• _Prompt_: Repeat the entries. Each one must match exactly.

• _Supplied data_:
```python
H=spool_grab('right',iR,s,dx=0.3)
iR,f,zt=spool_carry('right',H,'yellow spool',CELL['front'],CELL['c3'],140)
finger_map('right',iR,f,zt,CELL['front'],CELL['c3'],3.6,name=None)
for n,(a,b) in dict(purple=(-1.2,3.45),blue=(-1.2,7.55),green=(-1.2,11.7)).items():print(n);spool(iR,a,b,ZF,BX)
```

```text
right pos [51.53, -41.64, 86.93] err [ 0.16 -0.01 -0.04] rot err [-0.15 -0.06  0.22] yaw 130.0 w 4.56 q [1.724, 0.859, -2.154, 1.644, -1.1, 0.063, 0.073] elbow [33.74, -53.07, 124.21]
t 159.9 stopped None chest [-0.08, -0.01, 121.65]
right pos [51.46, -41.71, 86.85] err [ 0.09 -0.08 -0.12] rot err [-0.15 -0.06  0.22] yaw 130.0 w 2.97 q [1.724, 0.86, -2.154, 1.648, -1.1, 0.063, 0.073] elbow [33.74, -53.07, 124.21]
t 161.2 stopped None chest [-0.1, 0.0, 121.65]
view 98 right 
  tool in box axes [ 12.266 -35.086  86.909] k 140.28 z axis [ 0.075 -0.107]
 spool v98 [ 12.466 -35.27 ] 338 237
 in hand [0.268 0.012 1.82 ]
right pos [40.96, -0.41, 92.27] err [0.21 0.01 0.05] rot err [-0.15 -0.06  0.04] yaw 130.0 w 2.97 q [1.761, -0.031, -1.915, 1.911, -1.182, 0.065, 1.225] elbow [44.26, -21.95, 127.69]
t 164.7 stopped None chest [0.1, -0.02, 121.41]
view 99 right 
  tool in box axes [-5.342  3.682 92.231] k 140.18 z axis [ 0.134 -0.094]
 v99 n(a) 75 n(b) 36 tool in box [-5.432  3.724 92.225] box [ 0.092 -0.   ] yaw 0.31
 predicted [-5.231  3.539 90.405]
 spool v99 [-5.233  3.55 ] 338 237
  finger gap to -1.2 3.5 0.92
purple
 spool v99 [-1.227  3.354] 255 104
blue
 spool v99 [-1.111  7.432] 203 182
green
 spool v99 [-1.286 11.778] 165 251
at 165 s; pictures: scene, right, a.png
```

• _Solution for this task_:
```python
H=spool_grab('right',iR,s,dx=0.3)
iR,f,zt=spool_carry('right',H,'yellow spool',CELL['front'],CELL['c3'],140)
finger_map('right',iR,f,zt,CELL['front'],CELL['c3'],3.6,name=None)
for n,(a,b) in dict(purple=(-1.2,3.45),blue=(-1.2,7.55),green=(-1.2,11.7)).items():print(n);spool(iR,a,b,ZF,BX)
```

```text
right pos [51.53, -41.64, 86.93] err [ 0.16 -0.01 -0.04] rot err [-0.15 -0.06  0.22] yaw 130.0 w 4.56 q [1.724, 0.859, -2.154, 1.644, -1.1, 0.063, 0.073] elbow [33.74, -53.07, 124.21]
t 159.9 stopped None chest [-0.08, -0.01, 121.65]
right pos [51.46, -41.71, 86.85] err [ 0.09 -0.08 -0.12] rot err [-0.15 -0.06  0.22] yaw 130.0 w 2.97 q [1.724, 0.86, -2.154, 1.648, -1.1, 0.063, 0.073] elbow [33.74, -53.07, 124.21]
t 161.2 stopped None chest [-0.1, 0.0, 121.65]
view 98 right 
  tool in box axes [ 12.266 -35.086  86.909] k 140.28 z axis [ 0.075 -0.107]
 spool v98 [ 12.466 -35.27 ] 338 237
 in hand [0.268 0.012 1.82 ]
right pos [40.96, -0.41, 92.27] err [0.21 0.01 0.05] rot err [-0.15 -0.06  0.04] yaw 130.0 w 2.97 q [1.761, -0.031, -1.915, 1.911, -1.182, 0.065, 1.225] elbow [44.26, -21.95, 127.69]
t 164.7 stopped None chest [0.1, -0.02, 121.41]
view 99 right 
  tool in box axes [-5.342  3.682 92.231] k 140.18 z axis [ 0.134 -0.094]
 v99 n(a) 75 n(b) 36 tool in box [-5.432  3.724 92.225] box [ 0.092 -0.   ] yaw 0.31
 predicted [-5.231  3.539 90.405]
 spool v99 [-5.233  3.55 ] 338 237
  finger gap to -1.2 3.5 0.92
purple
 spool v99 [-1.227  3.354] 255 104
blue
 spool v99 [-1.111  7.432] 203 182
green
 spool v99 [-1.286 11.778] 165 251
at 165 s; pictures: scene, right, a.png
```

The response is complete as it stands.